The Ugly Duckling is my favorite story about how everything is okay as long as you eventually become hot.
You legally aren’t married until someone says, “haha but seriously” in their wedding speech.
Just so you know – you’re not the first one to make the sign of the cross when watching me eat
Hi, fire department? My cat is in a tree. Television has taught me that this is your problem.
“Daddy, what’s for breakfast?”
“Its 5am. Anything you can reach”
[moving day]
Me: Here we go. Bye house.
Husband: You forgot the kids.
Me: I filled out a change of address card. They’ll find us eventually.
luke: yoda, i wish for…….. your freedom
yoda: i’m not a genie. i’m a person like you. i just look really weird
Me: oh the usual- just shedding some skin cells and still fascinated with champagne bubbles and tree bark.
Friend: why can’t you ever just say “fine thanks”?
My goal was to look good in a bikini this summer, but the call of the warm bread dipped in oil is stronger.
If you balance your medication correctly you can blank out an entire morning meeting.
Lao Tzu:
A journey of a thousand miles begins with a single stepLao Tzu [after having kids]:
It now takes a thousand steps before I even start a journey, godDAMMIT
Sometimes when I’m sitting in a swivel chair, I’ll turn around quickly and smile and pretend I’m in the opening credits of a sitcom
So I used to wonder about people that paid a fortune for those little bottles of Evian water until I read it backwards…

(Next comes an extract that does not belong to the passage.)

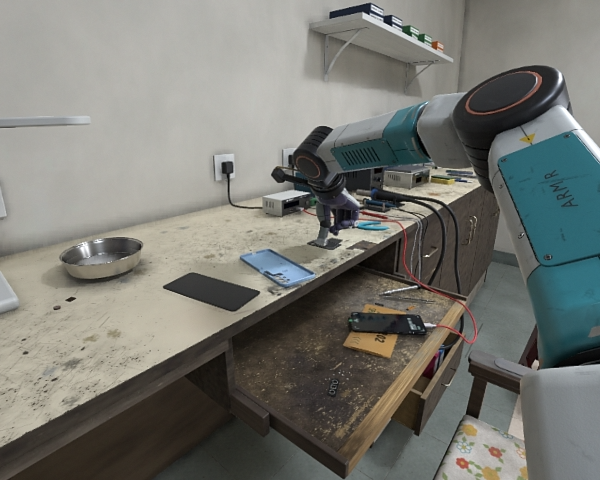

Hansel and Gretel is my favorite story about two kids who break into an old lady’s house, steal her stuff, and murder her.
A Peeping Tom was hospitalized after falling out of a tree. Appropriately in the ICU.
Sorry I commented on that video of your kid taking his first steps with “aw look you taught it how to walk on its hind legs!”
Someone asked me how much I normally spend on a bottle of wine.
Answering “usually an hour” wasn’t the right answer. I know this now.
If you want to block me because I post too many bird puns…
Well, toucan play at that game.
When someone asks me why I’m in a wheelchair, I want to say something ridiculous like, “I’m not standing up until my grandson gets a Golden Ticket to Willy Wonka’s Chocolate Factory.”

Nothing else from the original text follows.